CLAIM AND COUNTERCLAIM
 The plaintiffs sue for recovery of the $25,000 deposit and $3,450 in damages re: 2 inspection reports for $803, $1,600 penalty to the current landlord and $690.40 for ½ month’s rent, and legal fees of $763.66.
 The defendant counterclaims for an order forfeiting the $25,000 deposit.
 Section 14 gave the right to the plaintiff, if there was substantial damage, to “either terminate the Agreement and have all monies paid returned without interest or deduction or else take the proceeds and complete the purchase”.
 However repairs were well under way before the plaintiffs were given an opportunity to assess:
(a) the damage;
(b) the insurance available; and
(c) decide on its options.
 The defendant had proceeded without first having had the opportunity to inspect and a reasonable time to consider the matter.
 On December 20 the defendant accepted a new arrangement. The plaintiff could postpone the election until there was an inspection. Following completion of the repairs and an inspection the plaintiff could elect to terminate or go through with the deal.

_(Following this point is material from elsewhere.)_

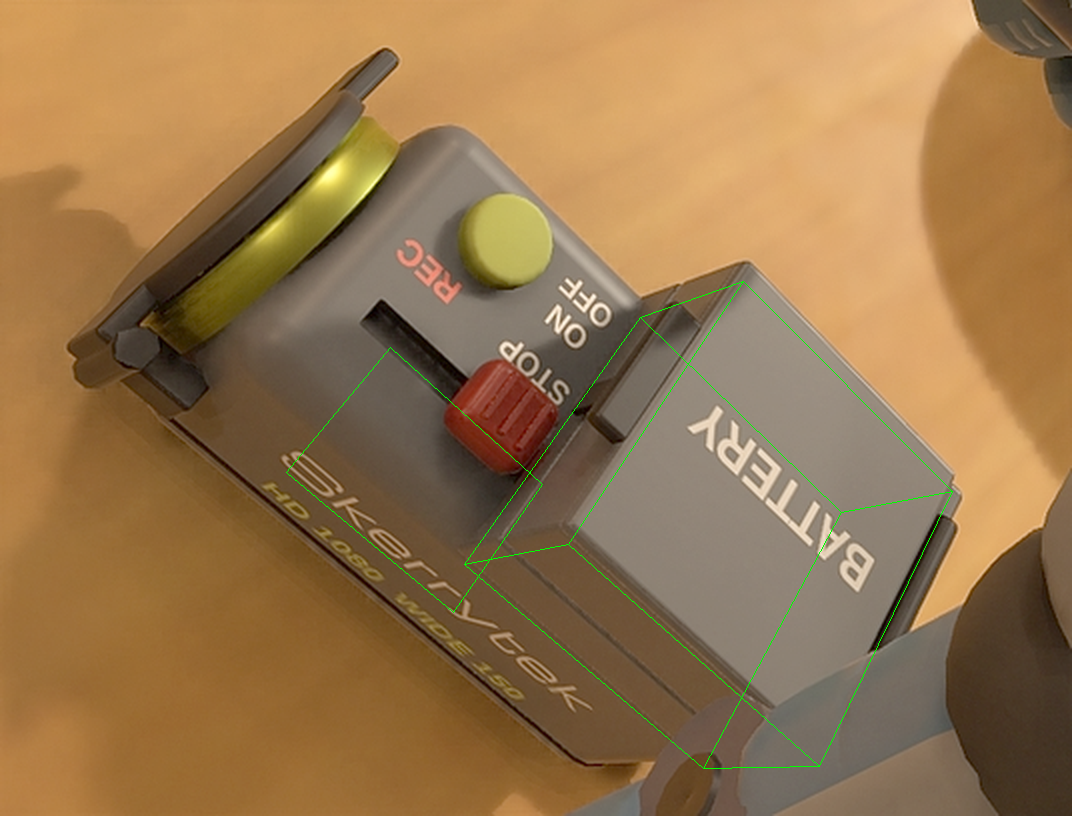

 There was nothing in the agreement which precluded reliance on the inspection report to base a judgment to purchase or decline: Marshall v.Bernard Place Corp.,  O.J. No. 463 (C.A.). It was a natural consequence of the agreement.

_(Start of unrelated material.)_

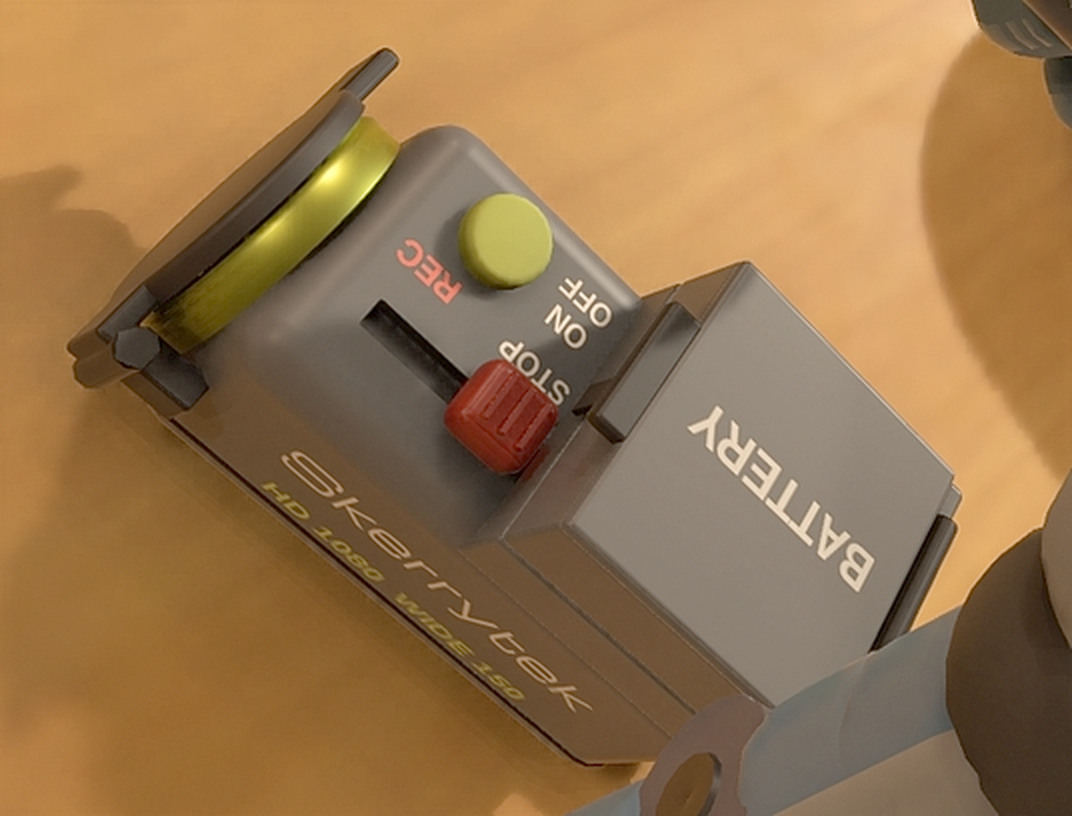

 There was clearly an obligation on both the plaintiff and defendant to act reasonably and with good faith.
 In this case the plaintiff was being pressed to close with no extensions granted until January 10th to allow for inspection, and again only on January 12 to the 14th to allow for preparation of the report.
 In addition, the repairs were still being made when the inspection was done on January 10. There was, unfortunately, no update on the repairs either sought by the plaintiffs nor offered by the defendants after those repairs were finished. Accordingly, the plaintiffs were forced to make their choice with incomplete information.

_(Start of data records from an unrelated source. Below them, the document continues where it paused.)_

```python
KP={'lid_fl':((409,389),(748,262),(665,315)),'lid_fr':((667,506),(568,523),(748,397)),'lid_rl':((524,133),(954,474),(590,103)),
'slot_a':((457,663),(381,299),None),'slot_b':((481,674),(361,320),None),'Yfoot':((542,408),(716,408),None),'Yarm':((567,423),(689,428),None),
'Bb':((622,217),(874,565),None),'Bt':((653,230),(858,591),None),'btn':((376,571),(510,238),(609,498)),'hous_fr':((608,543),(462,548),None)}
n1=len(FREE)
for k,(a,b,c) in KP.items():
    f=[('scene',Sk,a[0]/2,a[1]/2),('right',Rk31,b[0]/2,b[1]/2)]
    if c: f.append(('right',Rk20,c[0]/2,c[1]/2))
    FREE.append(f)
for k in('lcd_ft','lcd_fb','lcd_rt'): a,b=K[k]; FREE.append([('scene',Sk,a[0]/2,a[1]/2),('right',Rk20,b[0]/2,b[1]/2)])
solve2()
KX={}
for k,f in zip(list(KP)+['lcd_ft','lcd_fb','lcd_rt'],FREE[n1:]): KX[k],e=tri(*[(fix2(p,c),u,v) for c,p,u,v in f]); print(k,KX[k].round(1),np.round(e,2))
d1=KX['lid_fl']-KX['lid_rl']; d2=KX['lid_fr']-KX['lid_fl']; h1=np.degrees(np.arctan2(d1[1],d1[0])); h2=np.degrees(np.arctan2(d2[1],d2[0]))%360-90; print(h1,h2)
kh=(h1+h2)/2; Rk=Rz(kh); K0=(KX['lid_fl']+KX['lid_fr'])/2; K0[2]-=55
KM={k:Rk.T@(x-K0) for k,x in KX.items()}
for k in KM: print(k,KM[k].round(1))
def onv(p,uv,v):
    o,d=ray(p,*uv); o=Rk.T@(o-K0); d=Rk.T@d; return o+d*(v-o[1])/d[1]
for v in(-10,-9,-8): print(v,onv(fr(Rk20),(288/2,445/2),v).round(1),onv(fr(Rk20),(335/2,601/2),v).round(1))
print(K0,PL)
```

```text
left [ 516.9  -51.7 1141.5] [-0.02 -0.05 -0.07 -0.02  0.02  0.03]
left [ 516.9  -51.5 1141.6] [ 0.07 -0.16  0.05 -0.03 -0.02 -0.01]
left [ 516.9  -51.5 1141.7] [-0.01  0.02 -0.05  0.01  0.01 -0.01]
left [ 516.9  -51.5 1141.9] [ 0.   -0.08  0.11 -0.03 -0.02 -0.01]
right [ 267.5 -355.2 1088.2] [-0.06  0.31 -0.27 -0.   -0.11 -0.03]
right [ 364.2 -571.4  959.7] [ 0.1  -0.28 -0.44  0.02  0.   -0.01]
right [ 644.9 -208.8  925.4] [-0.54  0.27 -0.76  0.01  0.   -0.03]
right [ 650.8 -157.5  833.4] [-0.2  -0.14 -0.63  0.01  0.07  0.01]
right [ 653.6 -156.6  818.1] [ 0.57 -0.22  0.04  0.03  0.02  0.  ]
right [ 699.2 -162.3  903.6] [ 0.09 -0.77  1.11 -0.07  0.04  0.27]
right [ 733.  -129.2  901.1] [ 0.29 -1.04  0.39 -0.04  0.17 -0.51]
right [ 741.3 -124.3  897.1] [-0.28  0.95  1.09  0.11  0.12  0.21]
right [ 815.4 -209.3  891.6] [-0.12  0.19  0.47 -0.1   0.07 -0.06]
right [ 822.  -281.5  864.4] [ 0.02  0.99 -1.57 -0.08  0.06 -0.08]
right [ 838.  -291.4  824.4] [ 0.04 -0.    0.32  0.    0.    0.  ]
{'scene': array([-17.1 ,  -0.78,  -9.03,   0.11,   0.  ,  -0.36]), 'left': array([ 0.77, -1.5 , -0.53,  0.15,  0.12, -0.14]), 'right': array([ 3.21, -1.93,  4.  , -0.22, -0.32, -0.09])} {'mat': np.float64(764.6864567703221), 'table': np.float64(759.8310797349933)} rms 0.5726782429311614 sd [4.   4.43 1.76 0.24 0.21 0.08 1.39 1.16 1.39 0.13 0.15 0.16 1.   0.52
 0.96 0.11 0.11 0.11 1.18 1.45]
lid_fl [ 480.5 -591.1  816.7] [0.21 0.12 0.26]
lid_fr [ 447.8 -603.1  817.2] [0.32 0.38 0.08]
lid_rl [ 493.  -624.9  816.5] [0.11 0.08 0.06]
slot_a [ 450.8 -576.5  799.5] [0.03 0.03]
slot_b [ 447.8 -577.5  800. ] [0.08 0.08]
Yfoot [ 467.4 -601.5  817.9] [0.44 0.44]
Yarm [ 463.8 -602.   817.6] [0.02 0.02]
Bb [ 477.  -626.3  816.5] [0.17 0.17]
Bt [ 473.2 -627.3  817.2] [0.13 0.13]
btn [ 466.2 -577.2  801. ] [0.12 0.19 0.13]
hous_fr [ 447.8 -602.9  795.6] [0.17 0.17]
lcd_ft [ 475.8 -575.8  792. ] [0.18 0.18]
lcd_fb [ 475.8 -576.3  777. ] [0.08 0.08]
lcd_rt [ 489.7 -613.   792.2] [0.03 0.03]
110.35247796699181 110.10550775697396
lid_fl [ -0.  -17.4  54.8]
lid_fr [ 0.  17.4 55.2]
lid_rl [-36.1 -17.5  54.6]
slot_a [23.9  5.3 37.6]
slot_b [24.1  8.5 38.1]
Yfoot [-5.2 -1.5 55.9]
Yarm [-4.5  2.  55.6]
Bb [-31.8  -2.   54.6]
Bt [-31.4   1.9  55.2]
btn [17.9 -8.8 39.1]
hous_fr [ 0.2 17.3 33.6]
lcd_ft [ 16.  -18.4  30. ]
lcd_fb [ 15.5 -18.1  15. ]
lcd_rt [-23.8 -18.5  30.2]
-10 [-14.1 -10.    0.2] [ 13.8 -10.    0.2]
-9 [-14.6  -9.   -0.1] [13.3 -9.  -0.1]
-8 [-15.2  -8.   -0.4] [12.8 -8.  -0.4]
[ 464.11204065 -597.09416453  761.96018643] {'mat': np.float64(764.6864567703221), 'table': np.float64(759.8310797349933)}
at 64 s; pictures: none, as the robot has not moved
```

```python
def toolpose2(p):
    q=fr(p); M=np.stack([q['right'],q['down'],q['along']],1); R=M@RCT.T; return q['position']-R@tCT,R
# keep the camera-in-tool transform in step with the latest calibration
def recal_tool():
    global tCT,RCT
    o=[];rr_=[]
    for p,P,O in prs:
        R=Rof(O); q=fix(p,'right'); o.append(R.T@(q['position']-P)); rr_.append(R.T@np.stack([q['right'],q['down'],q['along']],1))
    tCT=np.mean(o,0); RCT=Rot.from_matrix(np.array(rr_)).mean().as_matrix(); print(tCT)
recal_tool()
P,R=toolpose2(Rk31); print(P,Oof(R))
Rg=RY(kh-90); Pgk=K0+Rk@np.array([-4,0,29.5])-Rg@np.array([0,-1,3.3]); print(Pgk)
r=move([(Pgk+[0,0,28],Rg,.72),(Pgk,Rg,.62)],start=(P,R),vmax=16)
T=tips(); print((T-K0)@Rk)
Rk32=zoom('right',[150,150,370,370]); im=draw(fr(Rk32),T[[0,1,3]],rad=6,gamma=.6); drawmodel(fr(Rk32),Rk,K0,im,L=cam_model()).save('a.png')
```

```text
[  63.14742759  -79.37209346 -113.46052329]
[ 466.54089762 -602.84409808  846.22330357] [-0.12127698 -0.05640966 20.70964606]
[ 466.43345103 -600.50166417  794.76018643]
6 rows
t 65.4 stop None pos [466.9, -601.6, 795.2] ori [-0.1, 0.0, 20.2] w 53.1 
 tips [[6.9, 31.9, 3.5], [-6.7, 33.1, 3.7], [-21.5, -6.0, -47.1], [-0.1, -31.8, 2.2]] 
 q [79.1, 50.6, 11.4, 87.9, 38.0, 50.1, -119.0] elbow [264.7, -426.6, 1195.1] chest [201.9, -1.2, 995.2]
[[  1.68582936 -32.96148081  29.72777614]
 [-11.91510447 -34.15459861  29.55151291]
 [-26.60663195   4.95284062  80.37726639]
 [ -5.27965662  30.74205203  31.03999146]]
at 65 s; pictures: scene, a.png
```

 The report revealed objective facts on which the purchasers based the exercise of their discretion under the inspection condition. They chose to close with an abatement of $12,150 to cover the costs of the apparent shortfall. The defendant refused the abatement.
 They did have an assignment of the guarantee and were prepared to offer to co-operate in enforcing the guarantee.
 Had the plaintiffs known the true state of affairs they might have acted differently. Had the defendants been aware of their lack of knowledge he might have acted differently.
 In addition, the cracked counter was not noted in the November inspection obtained by the plaintiff. It was only noted on the January 10 inspection and then only as a possibly flood related event. It was also noted in pictures taken December 13, 2004. The plaintiff had to rely on the earlier inspection in determining its existence. I find it occurred between November 15, 2004 and December 13, 2004.
 I find that having inspected the repairs the plaintiff chose to complete, but with an abatement of slightly less than the cost of repairs. On refusal of the abatement, the defendant was obliged to return the deposit as there was outstanding work.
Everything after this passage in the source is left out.